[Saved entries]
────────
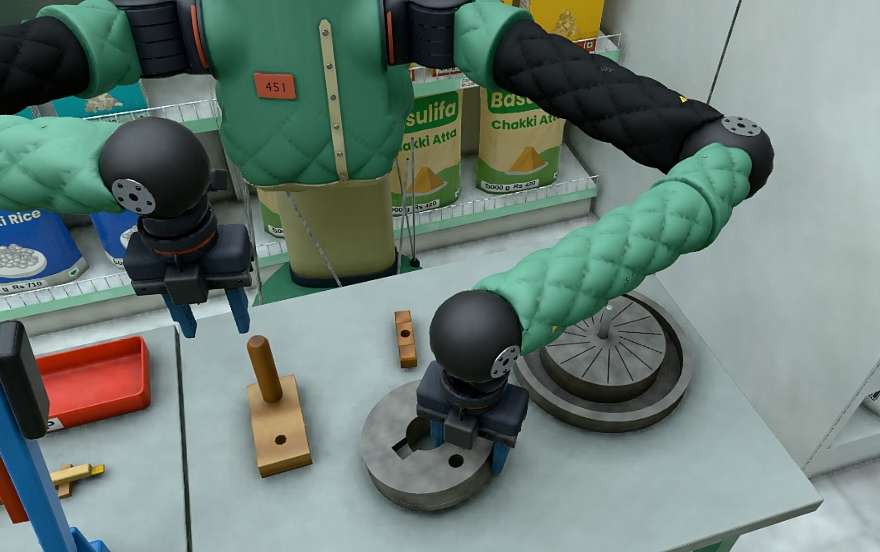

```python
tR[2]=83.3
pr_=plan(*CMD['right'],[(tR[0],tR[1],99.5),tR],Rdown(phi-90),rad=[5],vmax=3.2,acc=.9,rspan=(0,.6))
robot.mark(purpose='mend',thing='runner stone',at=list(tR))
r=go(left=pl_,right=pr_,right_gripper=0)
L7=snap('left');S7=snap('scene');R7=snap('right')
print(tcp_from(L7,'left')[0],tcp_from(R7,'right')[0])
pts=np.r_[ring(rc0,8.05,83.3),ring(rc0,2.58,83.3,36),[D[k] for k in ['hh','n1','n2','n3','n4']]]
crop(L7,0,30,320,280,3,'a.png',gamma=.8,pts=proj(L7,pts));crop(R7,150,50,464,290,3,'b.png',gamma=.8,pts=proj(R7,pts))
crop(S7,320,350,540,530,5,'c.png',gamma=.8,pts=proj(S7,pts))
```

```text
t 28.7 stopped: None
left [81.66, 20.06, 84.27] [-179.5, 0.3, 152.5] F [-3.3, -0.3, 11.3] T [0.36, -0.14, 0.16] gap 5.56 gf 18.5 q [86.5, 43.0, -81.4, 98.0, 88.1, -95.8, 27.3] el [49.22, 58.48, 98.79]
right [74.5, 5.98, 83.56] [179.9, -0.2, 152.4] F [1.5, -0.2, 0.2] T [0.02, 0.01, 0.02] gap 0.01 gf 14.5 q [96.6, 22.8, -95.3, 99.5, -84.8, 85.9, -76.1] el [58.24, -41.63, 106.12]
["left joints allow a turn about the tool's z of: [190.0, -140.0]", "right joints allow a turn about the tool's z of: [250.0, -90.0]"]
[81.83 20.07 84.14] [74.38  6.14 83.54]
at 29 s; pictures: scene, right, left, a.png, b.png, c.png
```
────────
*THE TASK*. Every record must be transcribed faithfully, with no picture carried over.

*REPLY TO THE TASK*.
```python
tR[2]=83.3
pr_=plan(*CMD['right'],[(tR[0],tR[1],99.5),tR],Rdown(phi-90),rad=[5],vmax=3.2,acc=.9,rspan=(0,.6))
robot.mark(purpose='mend',thing='runner stone',at=list(tR))
r=go(left=pl_,right=pr_,right_gripper=0)
L7=snap('left');S7=snap('scene');R7=snap('right')
print(tcp_from(L7,'left')[0],tcp_from(R7,'right')[0])
pts=np.r_[ring(rc0,8.05,83.3),ring(rc0,2.58,83.3,36),[D[k] for k in ['hh','n1','n2','n3','n4']]]
crop(L7,0,30,320,280,3,'a.png',gamma=.8,pts=proj(L7,pts));crop(R7,150,50,464,290,3,'b.png',gamma=.8,pts=proj(R7,pts))
crop(S7,320,350,540,530,5,'c.png',gamma=.8,pts=proj(S7,pts))
```

```text
t 28.7 stopped: None
left [81.66, 20.06, 84.27] [-179.5, 0.3, 152.5] F [-3.3, -0.3, 11.3] T [0.36, -0.14, 0.16] gap 5.56 gf 18.5 q [86.5, 43.0, -81.4, 98.0, 88.1, -95.8, 27.3] el [49.22, 58.48, 98.79]
right [74.5, 5.98, 83.56] [179.9, -0.2, 152.4] F [1.5, -0.2, 0.2] T [0.02, 0.01, 0.02] gap 0.01 gf 14.5 q [96.6, 22.8, -95.3, 99.5, -84.8, 85.9, -76.1] el [58.24, -41.63, 106.12]
["left joints allow a turn about the tool's z of: [190.0, -140.0]", "right joints allow a turn about the tool's z of: [250.0, -90.0]"]
[81.83 20.07 84.14] [74.38  6.14 83.54]
at 29 s; pictures: scene, right, left, a.png, b.png, c.png
```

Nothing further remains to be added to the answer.